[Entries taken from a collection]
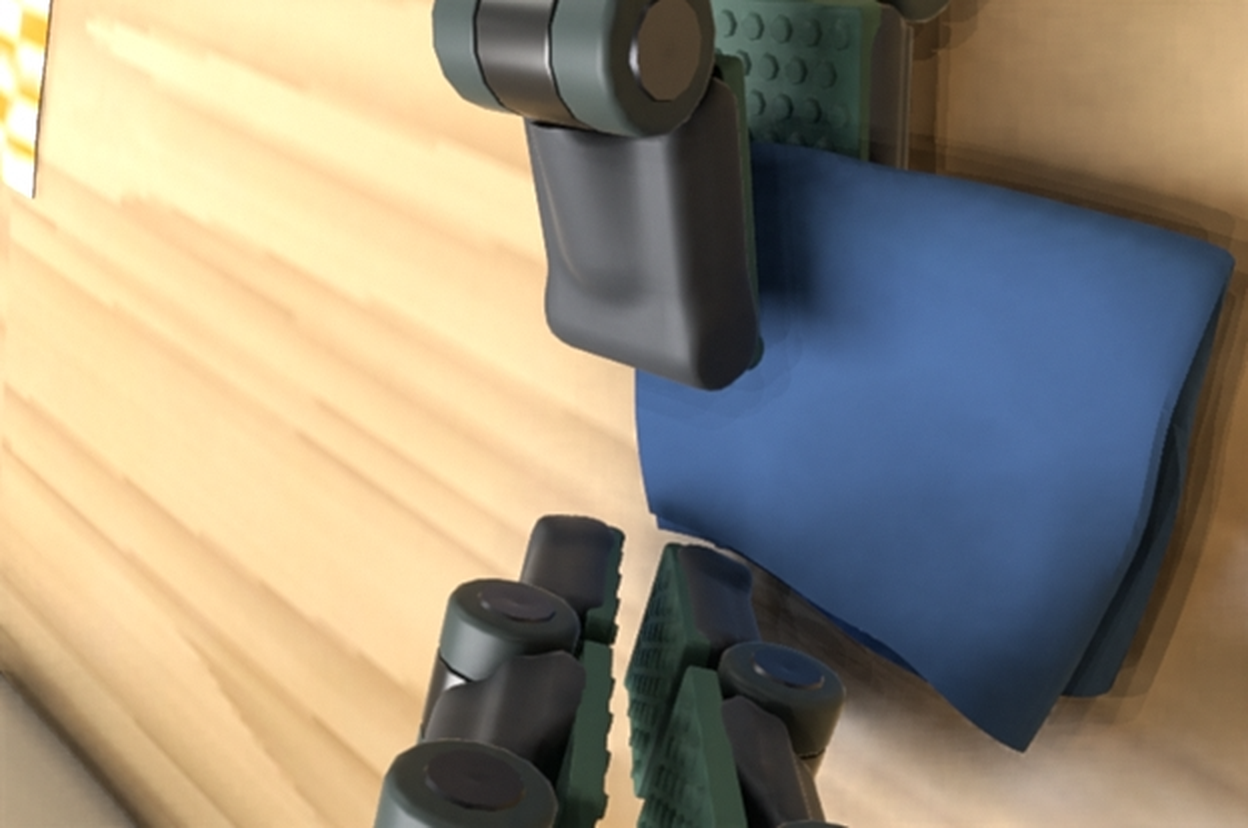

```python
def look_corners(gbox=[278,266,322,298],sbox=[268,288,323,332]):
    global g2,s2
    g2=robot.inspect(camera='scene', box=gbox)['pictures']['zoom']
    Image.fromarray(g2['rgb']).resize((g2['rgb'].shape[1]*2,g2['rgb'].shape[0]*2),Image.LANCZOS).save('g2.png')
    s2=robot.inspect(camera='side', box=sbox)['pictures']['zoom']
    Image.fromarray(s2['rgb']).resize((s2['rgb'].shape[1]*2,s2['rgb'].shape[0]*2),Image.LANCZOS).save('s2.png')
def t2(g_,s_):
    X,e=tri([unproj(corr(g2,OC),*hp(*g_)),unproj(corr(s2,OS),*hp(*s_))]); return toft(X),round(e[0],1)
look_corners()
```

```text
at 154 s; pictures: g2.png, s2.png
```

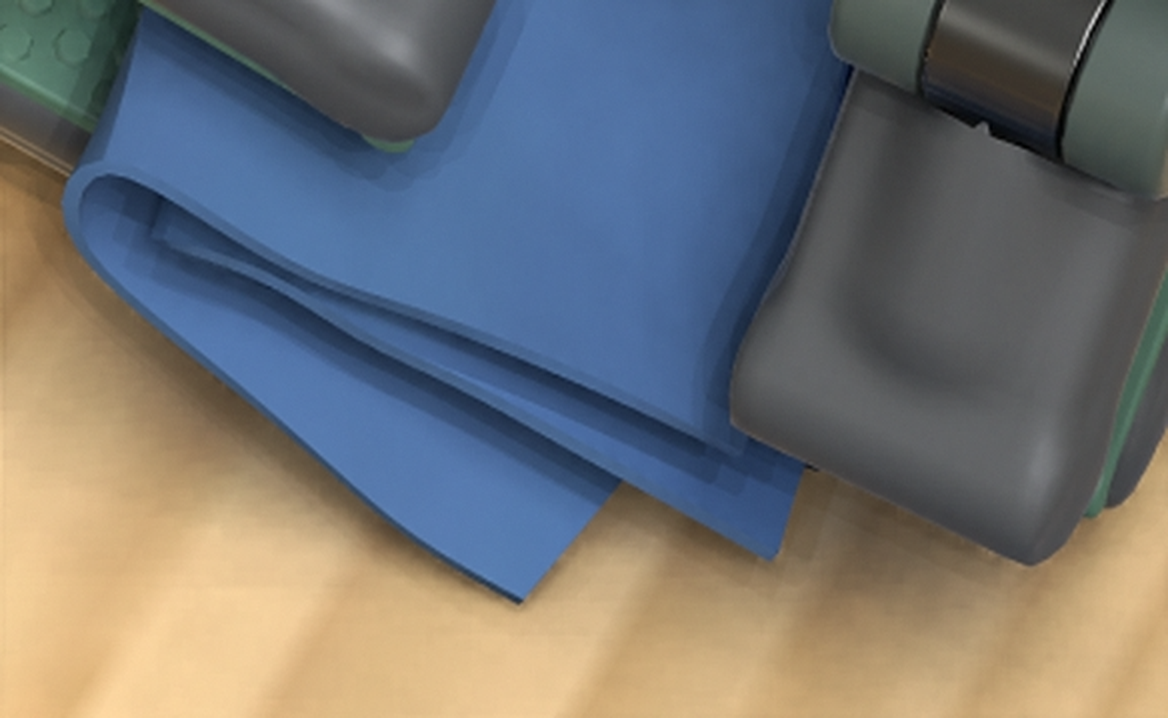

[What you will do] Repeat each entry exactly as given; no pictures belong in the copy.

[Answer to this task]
```python
def look_corners(gbox=[278,266,322,298],sbox=[268,288,323,332]):
    global g2,s2
    g2=robot.inspect(camera='scene', box=gbox)['pictures']['zoom']
    Image.fromarray(g2['rgb']).resize((g2['rgb'].shape[1]*2,g2['rgb'].shape[0]*2),Image.LANCZOS).save('g2.png')
    s2=robot.inspect(camera='side', box=sbox)['pictures']['zoom']
    Image.fromarray(s2['rgb']).resize((s2['rgb'].shape[1]*2,s2['rgb'].shape[0]*2),Image.LANCZOS).save('s2.png')
def t2(g_,s_):
    X,e=tri([unproj(corr(g2,OC),*hp(*g_)),unproj(corr(s2,OS),*hp(*s_))]); return toft(X),round(e[0],1)
look_corners()
```

```text
at 154 s; pictures: g2.png, s2.png
```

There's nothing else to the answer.